In a separate article, Downey touted the B1 vitamin benfotiamine.
“When benfotiamine was used for treatment for eight weeks in a mouse model of Alzheimer’s disease, researchers found that it reduced both amyloid plaque numbers and phosphorylated tau protein levels in the brain,” Downey wrote. Backing up this assertion is a 2013 paper in the journal Molecular and Cellular Neuroscience, noting that “Thiamine-dependent processes are highly correlated to the decline in clinical dementia rating scales. In animal models, thiamine deficiency exacerbates plaque formation, promotes phosphorylation of tau and impairs memory.” (Phosphorylation can turn protein enzymes on and off, altering their function.)
The paper goes on to note that related mechanisms “may lead to reversal of plaque formations in animals. If so, the use of benfotiamine could provide a safe intervention to reverse biological and clinical processes” related to Alzheimer’s.
This is encouraging, though Downey’s conclusion to his magazine article strikes me as wildly optimistic: “In the process of helping neutralize the adverse impact of after-meal blood glucose,” he writes, “benfotiamine can prevent Alzheimer’s disease, vision impairment, cardiovascular disease—and possibly even aging itself!” [The italics are his.]
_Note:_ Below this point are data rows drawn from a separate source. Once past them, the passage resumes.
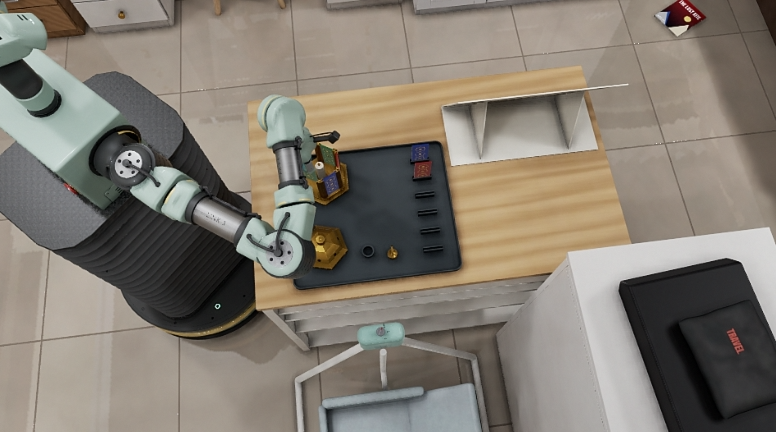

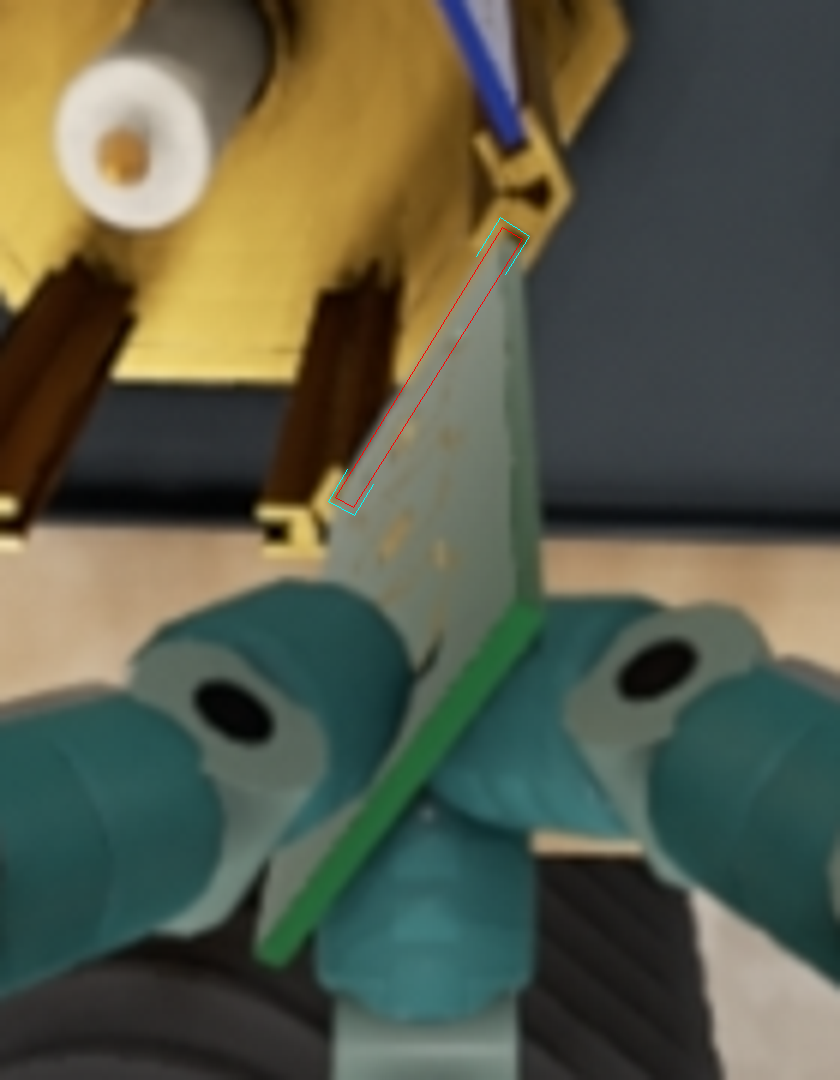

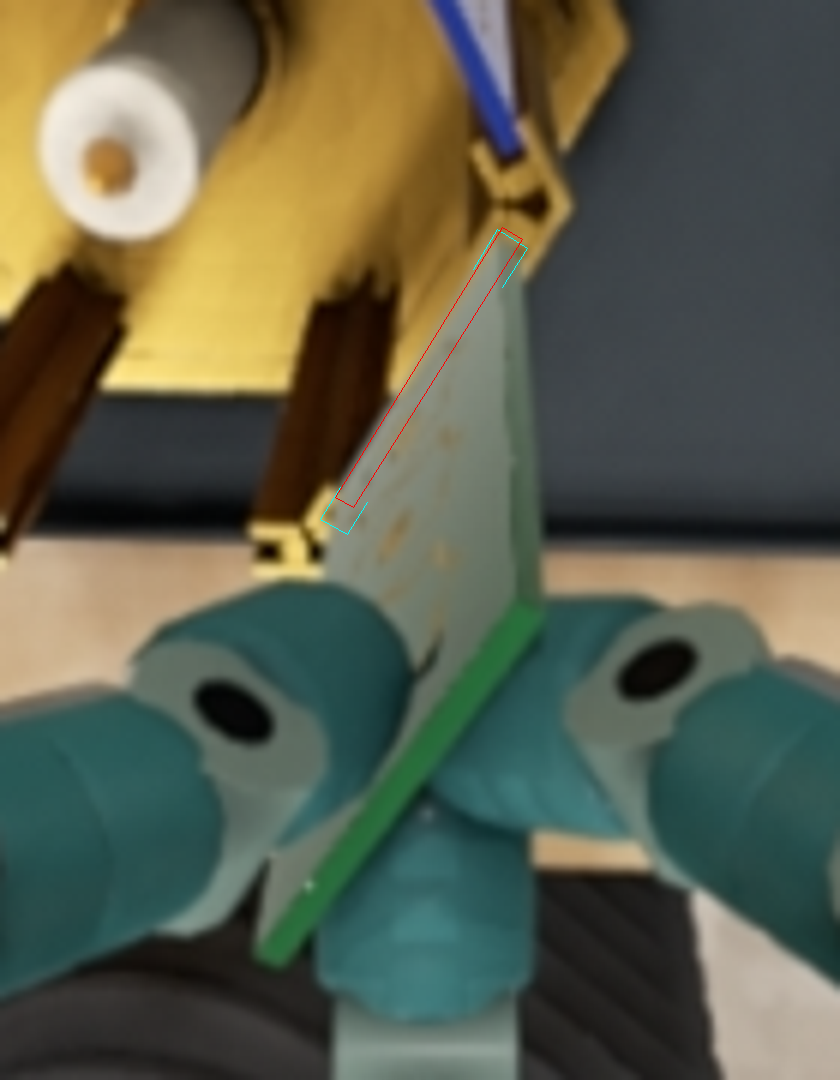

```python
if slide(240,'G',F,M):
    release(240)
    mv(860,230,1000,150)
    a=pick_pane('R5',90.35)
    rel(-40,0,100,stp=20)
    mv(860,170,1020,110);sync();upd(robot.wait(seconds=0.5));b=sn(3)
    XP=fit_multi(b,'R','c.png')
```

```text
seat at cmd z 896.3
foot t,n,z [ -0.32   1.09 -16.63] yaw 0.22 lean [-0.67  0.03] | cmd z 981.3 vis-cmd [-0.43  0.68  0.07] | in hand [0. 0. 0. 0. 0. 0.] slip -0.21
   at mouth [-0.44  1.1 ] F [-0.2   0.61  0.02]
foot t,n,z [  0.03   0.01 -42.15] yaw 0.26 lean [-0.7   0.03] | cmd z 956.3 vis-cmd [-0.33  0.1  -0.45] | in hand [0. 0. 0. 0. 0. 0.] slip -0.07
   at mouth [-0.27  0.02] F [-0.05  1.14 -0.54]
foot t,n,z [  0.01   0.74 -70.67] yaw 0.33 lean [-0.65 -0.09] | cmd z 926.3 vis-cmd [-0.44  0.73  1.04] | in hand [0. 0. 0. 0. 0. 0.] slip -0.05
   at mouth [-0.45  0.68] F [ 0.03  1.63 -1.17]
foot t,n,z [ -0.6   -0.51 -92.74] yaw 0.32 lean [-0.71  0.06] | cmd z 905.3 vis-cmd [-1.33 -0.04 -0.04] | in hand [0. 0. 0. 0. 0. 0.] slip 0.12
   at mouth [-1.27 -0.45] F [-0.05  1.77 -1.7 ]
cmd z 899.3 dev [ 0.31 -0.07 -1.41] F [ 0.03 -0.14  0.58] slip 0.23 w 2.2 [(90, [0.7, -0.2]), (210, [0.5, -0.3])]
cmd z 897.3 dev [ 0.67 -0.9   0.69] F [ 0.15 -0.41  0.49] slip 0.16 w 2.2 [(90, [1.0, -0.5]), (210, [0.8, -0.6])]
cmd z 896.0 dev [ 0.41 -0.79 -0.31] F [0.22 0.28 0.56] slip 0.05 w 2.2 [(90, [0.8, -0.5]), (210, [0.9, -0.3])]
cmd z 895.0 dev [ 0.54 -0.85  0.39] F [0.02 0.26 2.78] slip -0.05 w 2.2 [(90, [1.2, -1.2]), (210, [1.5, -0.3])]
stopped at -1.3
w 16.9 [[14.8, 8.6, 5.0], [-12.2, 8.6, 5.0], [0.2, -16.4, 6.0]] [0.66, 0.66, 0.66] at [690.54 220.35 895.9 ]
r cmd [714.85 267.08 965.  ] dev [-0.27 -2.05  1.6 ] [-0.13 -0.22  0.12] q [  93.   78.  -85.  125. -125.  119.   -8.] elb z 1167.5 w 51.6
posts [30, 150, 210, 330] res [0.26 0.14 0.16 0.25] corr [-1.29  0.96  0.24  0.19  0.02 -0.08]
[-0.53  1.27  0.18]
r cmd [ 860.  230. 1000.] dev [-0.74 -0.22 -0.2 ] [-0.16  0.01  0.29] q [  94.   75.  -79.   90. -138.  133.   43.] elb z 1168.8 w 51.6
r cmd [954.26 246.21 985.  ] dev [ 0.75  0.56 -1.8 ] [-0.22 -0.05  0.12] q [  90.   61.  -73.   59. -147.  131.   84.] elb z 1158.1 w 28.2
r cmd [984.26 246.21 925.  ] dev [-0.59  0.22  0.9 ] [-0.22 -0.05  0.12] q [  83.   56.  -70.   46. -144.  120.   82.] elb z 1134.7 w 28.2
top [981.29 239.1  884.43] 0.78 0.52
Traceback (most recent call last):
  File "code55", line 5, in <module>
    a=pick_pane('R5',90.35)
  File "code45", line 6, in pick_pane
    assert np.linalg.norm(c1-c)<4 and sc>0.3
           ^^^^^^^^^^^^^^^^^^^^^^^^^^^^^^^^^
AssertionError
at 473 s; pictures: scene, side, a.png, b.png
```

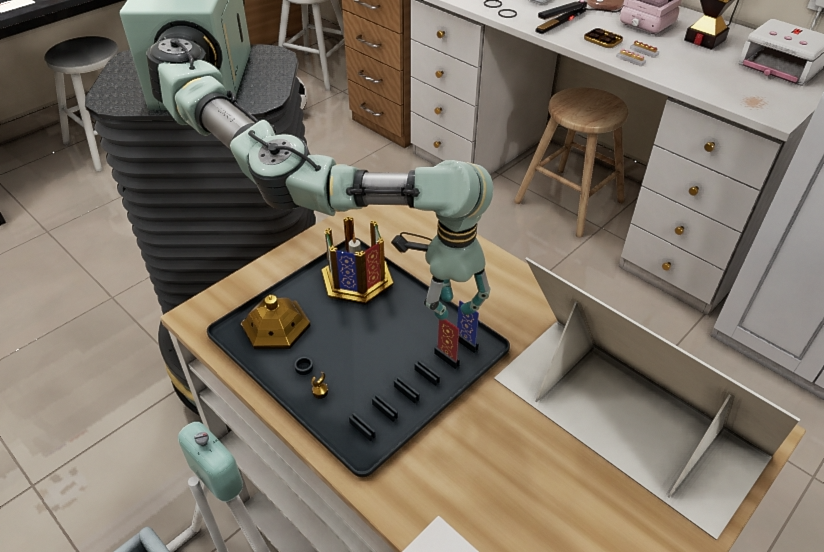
As I was reading this article, my mind drifted to Ernest Hemingway’s novel The Sun Also Rises, about a group of expat Americans and Britons in Paris and Spain in the 1920s. The book’s narrator, Jake Barnes, has been rendered impotent by a war wound. Jake is in love with Brett Ashley, and Brett with him, but consummation is not possible. On the surface, the expatriate life is gay (in the now-defunct sense of the word). But several of the characters are miserable. Jake finds respite from his anguish in fishing in Spain, but he also drinks heavily and teeters on the edge of despair. The novel begins as it ends, with Jake and Brett in a taxi, discussing their plight.
“Oh, Jake,” Brett said, “we could have had such a damned good time together.”
Jake’s reply: “Yes. Isn’t it pretty to think so.”